Batman’s journey into live service games seems inevitable (Picture: WB Games)

Sony’s live service plans may have hit a speed bump, but Warner Bros. is going all in on ‘transforming our biggest franchises.’

Since it’s financial report season this week, with everyone from Nintendo to Take-Two revealing how well they’ve done over the last three months, there’s suddenly been a lot of talk about live service games, with Sony revealing they’ve cut their plans for 12 new titles by 2026 in half.

They are only delayed though, not cancelled, and given how lucrative games like Fortnite and Apex Legend can be it’s going to take a lot to knock other publishers off the bandwagon. As a case in point, Warner Bros. has stated that it plans to make live service games based on all its properties.

The announcement was made by controversial Warner Bros. CEO David Zaslav, who didn’t confirm any specific titles but did talk about Mortal Kombat, Batman, Harry Potter, and Game Of Thrones as being $1 billion gaming franchises – which gives a pretty clear indication of what to expect.

Warner’s engagement with the games industry has always been highly volatile, sometimes releasing multiple titles a year and other times only one or two.

Despite the overall quality being good, the last several years have been particularly lean, but it has had huge success recently with Hogwarts Legacy and, to a lesser degree, Mortal Kombat 1.

Strangely, it’s never really leveraged the Game Of Thrones IP outside of mobile titles and it’s superhero output has slowed to a trickle. It’s now eight years since Batman: Arkham Knight, while last year’s Gotham Knights was a huge flop. A Wonder Woman game is supposedly in development, but it’s never been shown in public and there’s no sign of an Injustice 3.

‘Our focus is on transforming our biggest franchises from largely console and PC based, with three-four year release schedules, to include more always-on gameplay through live services, multiplatform and free-to-play extensions, with the goal to have more players spending more time on more platforms,’ said Zaslav, via Seeking Alpha.

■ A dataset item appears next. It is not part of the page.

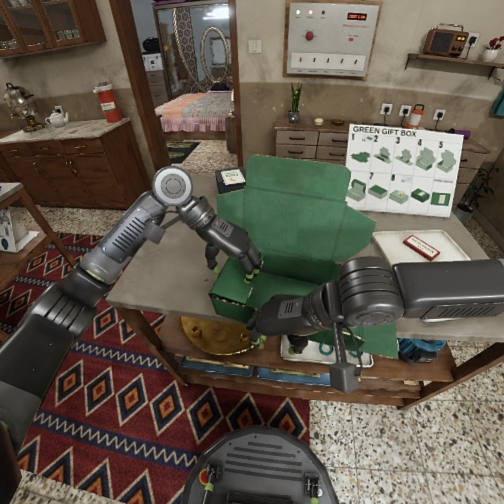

‘Ultimately we want to drive engagement and monetisation of longer cycles and at higher levels. We are currently under scale and see significant opportunity to generate greater post purchase revenue.’

Zaslav has no experience in the games industry, so it’s unlikely he’s had much personal involvement in the decisions, but all it probably took was someone showing him how many people play games like Fortnite every day.

He doesn’t specifically say that Warner won’t make single-player games anymore, but he certainly implies that will no longer be the focus. Although things like a Hogwarts Legacy sequel are virtually guaranteed.

Warner has dabbled with live service games before, including various Mortal Kombat titles on mobile and Super Smash Bros. clone MultiVersus, which was initially popular but quickly faded away.

It’s most high profile involvement in live service games has been the debacle surrounding Rocksteady’s Suicide Squad: Kill The Justice League, which has been delayed multiple times and allegedly had all its microtransactions and loot boxes stripped out of it when Warner realised that the market was beginning to turn against such practices.

It doesn’t seem as if it’s learned much from that experience though and given these comments it’s going to be interesting to see exactly how it works once it’s finally released in February.